Fostering kittens turns grrrs into purrs
It started with a hiss. A very long, loud, pronounced hiss.
And with that “greeting,” we met the three seven-week-old kittens we welcomed into our home July 5 in the midst of the pandemic.
My partner, Susan Finn, had not taken on an assignment as a volunteer fostering cats for the Quincy Animal Shelter for quite a while. Fostering is a program for animals that are injured, ill, too young to be adopted, or have a behavioral issue and need temporary care ― usually from five to eight weeks ― before being adopted. We don’t have cats ourselves because we travel often and spend considerable time in Florida.
In this case, the kittens — bright orange Bentley, his sister Tesla, and another girl, Fiat — were from two litters born to feral mothers who needed intense “socialization” to be comfortable with human contact. Susan took the trio back to the shelter for checkups, spaying or neutering, or shots.
In the beginning, Susan sat with the cat carrier in a spare bathroom and tried to coax out its occupants. Eventually, they cautiously emerged into our large kitchen. We erected a temporary door between the kitchen and the dining room in an attempt to keep the trio confined there. It wasn’t long before they figured a way through the door and feline chaos ensued.
The shelter provides food, litter, and medical care for the animals you agree to foster, but caretakers often spring for toys or treats. Deciding to adopt the animal you are caring for ― it’s called “foster flunk” — sometimes happens, but the caretaker must follow the same application procedure and pay the same adoption fees as a member of the general public.
The kittens had been weaned from their mothers and were eating solid food when they arrived. The kittens’ tiny stomachs required small, frequent feedings, including a 3 a.m. wake-up call when paws started to appear under the bedroom door and cries began. We had previously fostered “preemies” without mothers — Sugar and Cinnamon ― who had to be bottle-fed every few hours.
One positive aspect of the COVID-19 pandemic has been people’s willingness to step forward selflessly, in this case to help the animals. At the Quincy shelter, the paid staff is a party of one — director Kit Burke. Behind her is an army of 160 active volunteers who provide a range of services the shelter could only dream of if they were all paid.
“If I were hit by a bus tomorrow, the shelter would still be here,” Burke said. “But without the volunteers, we don’t exist.”
Shelters, deemed “essential businesses,” were allowed to stay open during the pandemic. But because the Quincy shelter operates in a building owned by the city of Quincy, the place has essentially been closed to the public since the pandemic hit in March.
For a time, there were no adoptions and the surrendering of pets was only done on an emergency basis. The care went on, much of it in foster homes. In May, the shelter started taking adoption applications and after vetting the applications, people were allowed to come there to sign paperwork and take animals home.
In early July, Quincy started opening city buildings and it gave the shelter more leeway. “Right now we’re still not open to the public, but people can see an animal online and reach out to our adoption team to take a look at animals by appointment only,” said Burke.
The shelter had put all of its dogs in foster homes during the pandemic and along the way, several of the animals were adopted by the caretakers or their friends.
Going forward, Burke said her greatest concern is the number of families who will be forced to surrender their pets due to economic circumstances. “This fall, we’ll be seeing people who have lost their jobs or their unemployment benefits having to make tough choices.”
Then there’s those who lose their housing and may have to move to places where pets are not permitted. Or those who return to their workplaces and decide they don’t have time to care for a pet.
Meanwhile, Burke said her volunteers are adjusting to what is the “new normal” when it comes to interacting with the public.
For our part, there was nothing quite so wonderful as three healthy young kittens chasing, wrestling, jumping, running, and then collapsing atop one another in one feline heap. It took only a few days for Bentley and Tesla to become more accustomed to human contact. One proven strategy is to feed the kittens baby food from our fingers; It reminds them of their mothers, and is an excellent bonding tool.

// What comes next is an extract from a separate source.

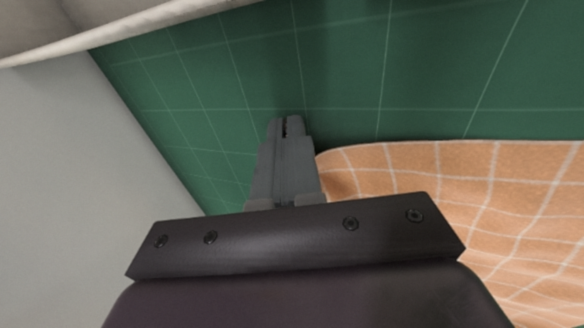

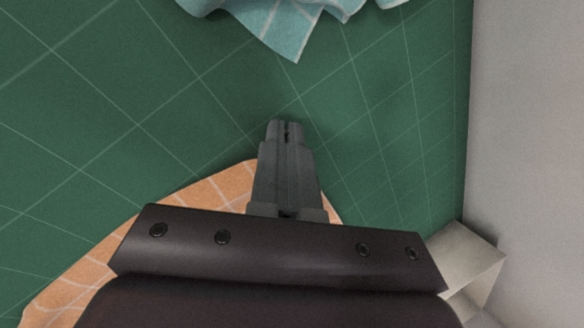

Fiat was slow to warm to us. For several weeks after Bentley and Tesla became cuddle bunnies and purring machines, she resisted being picked up and petted. But when Tesla and Bentley left for their new homes on Aug. 8 and she became a solo act, she blossomed She chased the cursor on the computer screen, loved seeing animals on TV, and cuddled with us on the bed. She would find her shoelace or ribbon and drop it at our feet: Hey, you. It’s playtime.
Susan has a picture book of our “graduates” and will be adding more pages.
As one of her final duties, she puts together a “going away” bag of the kittens’ favorite toys, samples of some of the food they had been eating, and a printed description of each that included personality quirks and favorite games.
Fiat was the last of the successfully socialized kittens to depart — on Aug. 15 — to what we like to call “their forever homes.”
Fiat’s departure hit Susan especially hard; she was sure the kitten had a look of betrayal when it was loaded into the cat carrier for the ride back to the shelter.
We are often asked if it is hard to give up the cats after purposely bonding with them. Yes, it’s hard, because the better the job we do, the harder it is to let go.